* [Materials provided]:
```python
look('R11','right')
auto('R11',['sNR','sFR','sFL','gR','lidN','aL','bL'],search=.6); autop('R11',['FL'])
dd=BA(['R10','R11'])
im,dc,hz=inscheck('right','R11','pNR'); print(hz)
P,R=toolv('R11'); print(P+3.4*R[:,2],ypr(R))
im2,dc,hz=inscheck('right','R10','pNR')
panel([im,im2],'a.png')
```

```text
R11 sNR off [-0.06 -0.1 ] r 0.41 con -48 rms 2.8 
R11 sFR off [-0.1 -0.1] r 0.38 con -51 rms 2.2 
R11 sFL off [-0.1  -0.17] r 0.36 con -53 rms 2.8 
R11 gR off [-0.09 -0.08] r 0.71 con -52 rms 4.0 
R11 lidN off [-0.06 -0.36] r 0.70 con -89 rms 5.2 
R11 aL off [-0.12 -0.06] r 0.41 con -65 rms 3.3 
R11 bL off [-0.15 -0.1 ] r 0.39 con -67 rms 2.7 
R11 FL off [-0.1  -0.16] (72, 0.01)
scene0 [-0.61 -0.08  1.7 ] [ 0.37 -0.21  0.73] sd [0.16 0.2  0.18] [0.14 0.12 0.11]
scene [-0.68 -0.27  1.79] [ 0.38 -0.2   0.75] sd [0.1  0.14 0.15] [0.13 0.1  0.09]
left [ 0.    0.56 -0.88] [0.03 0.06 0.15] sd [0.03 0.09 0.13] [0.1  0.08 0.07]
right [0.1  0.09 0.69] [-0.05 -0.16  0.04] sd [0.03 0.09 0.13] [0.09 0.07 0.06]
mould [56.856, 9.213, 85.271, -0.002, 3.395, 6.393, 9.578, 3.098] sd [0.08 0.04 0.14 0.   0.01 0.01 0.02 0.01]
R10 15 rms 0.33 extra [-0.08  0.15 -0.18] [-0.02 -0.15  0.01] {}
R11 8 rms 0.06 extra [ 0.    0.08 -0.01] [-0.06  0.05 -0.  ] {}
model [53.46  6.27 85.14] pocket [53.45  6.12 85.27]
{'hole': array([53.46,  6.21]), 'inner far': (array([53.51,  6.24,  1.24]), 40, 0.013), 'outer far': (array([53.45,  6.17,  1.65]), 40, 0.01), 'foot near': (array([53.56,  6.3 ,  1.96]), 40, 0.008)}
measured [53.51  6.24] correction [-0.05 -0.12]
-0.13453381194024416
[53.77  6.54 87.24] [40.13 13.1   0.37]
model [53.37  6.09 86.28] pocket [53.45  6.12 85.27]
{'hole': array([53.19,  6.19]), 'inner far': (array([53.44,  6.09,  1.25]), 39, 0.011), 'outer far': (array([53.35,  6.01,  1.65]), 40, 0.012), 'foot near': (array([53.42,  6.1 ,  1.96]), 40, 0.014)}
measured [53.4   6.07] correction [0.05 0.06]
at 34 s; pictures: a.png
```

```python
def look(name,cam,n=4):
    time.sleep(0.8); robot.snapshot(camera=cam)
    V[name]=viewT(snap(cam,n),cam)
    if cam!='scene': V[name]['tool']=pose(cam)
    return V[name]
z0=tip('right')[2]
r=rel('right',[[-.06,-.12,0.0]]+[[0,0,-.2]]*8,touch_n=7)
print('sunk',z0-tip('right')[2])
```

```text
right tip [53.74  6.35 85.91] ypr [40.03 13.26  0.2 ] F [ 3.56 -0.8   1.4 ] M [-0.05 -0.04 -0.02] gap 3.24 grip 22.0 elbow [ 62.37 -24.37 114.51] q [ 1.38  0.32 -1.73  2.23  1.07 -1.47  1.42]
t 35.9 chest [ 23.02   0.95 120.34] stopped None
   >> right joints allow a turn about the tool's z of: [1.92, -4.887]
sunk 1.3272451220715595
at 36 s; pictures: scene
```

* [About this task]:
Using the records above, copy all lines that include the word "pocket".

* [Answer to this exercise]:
model [53.46  6.27 85.14] pocket [53.45  6.12 85.27]
model [53.37  6.09 86.28] pocket [53.45  6.12 85.27]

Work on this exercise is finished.